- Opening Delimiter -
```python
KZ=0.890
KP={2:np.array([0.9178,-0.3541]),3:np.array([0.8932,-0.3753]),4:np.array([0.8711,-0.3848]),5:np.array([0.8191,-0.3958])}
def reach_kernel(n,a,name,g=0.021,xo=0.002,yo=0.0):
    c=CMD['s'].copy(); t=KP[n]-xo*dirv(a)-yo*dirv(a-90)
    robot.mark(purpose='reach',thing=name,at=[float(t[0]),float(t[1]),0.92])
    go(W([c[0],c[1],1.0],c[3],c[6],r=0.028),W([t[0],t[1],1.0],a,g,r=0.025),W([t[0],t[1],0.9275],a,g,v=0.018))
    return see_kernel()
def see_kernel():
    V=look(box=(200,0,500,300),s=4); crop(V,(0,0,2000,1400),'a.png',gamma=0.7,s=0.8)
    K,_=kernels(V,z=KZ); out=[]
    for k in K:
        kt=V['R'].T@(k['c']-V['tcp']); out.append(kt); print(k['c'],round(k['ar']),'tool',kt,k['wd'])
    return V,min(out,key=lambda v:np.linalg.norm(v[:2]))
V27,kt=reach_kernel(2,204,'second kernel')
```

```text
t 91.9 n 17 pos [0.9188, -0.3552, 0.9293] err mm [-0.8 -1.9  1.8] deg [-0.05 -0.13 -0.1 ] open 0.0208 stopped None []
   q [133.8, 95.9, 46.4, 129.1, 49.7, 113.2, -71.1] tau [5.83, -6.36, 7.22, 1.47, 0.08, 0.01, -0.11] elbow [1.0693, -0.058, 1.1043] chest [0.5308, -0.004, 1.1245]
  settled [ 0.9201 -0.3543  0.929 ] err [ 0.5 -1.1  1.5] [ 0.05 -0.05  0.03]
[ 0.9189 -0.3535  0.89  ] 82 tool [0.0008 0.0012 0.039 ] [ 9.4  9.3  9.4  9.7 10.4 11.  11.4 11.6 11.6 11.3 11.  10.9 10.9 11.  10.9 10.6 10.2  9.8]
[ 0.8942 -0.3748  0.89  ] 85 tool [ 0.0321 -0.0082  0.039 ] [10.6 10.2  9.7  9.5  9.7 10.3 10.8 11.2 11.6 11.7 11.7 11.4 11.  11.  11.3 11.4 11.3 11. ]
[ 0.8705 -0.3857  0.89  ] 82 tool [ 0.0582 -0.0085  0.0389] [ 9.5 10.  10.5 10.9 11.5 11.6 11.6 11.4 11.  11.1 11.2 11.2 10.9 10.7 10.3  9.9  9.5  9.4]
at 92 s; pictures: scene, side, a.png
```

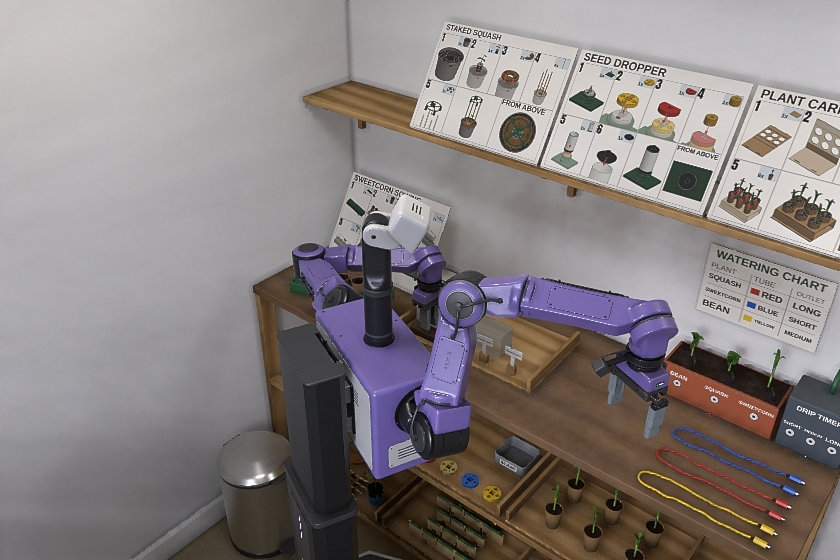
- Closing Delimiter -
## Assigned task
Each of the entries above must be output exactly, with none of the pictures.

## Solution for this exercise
```python
KZ=0.890
KP={2:np.array([0.9178,-0.3541]),3:np.array([0.8932,-0.3753]),4:np.array([0.8711,-0.3848]),5:np.array([0.8191,-0.3958])}
def reach_kernel(n,a,name,g=0.021,xo=0.002,yo=0.0):
    c=CMD['s'].copy(); t=KP[n]-xo*dirv(a)-yo*dirv(a-90)
    robot.mark(purpose='reach',thing=name,at=[float(t[0]),float(t[1]),0.92])
    go(W([c[0],c[1],1.0],c[3],c[6],r=0.028),W([t[0],t[1],1.0],a,g,r=0.025),W([t[0],t[1],0.9275],a,g,v=0.018))
    return see_kernel()
def see_kernel():
    V=look(box=(200,0,500,300),s=4); crop(V,(0,0,2000,1400),'a.png',gamma=0.7,s=0.8)
    K,_=kernels(V,z=KZ); out=[]
    for k in K:
        kt=V['R'].T@(k['c']-V['tcp']); out.append(kt); print(k['c'],round(k['ar']),'tool',kt,k['wd'])
    return V,min(out,key=lambda v:np.linalg.norm(v[:2]))
V27,kt=reach_kernel(2,204,'second kernel')
```

```text
t 91.9 n 17 pos [0.9188, -0.3552, 0.9293] err mm [-0.8 -1.9  1.8] deg [-0.05 -0.13 -0.1 ] open 0.0208 stopped None []
   q [133.8, 95.9, 46.4, 129.1, 49.7, 113.2, -71.1] tau [5.83, -6.36, 7.22, 1.47, 0.08, 0.01, -0.11] elbow [1.0693, -0.058, 1.1043] chest [0.5308, -0.004, 1.1245]
  settled [ 0.9201 -0.3543  0.929 ] err [ 0.5 -1.1  1.5] [ 0.05 -0.05  0.03]
[ 0.9189 -0.3535  0.89  ] 82 tool [0.0008 0.0012 0.039 ] [ 9.4  9.3  9.4  9.7 10.4 11.  11.4 11.6 11.6 11.3 11.  10.9 10.9 11.  10.9 10.6 10.2  9.8]
[ 0.8942 -0.3748  0.89  ] 85 tool [ 0.0321 -0.0082  0.039 ] [10.6 10.2  9.7  9.5  9.7 10.3 10.8 11.2 11.6 11.7 11.7 11.4 11.  11.  11.3 11.4 11.3 11. ]
[ 0.8705 -0.3857  0.89  ] 82 tool [ 0.0582 -0.0085  0.0389] [ 9.5 10.  10.5 10.9 11.5 11.6 11.6 11.4 11.  11.1 11.2 11.2 10.9 10.7 10.3  9.9  9.5  9.4]
at 92 s; pictures: scene, side, a.png
```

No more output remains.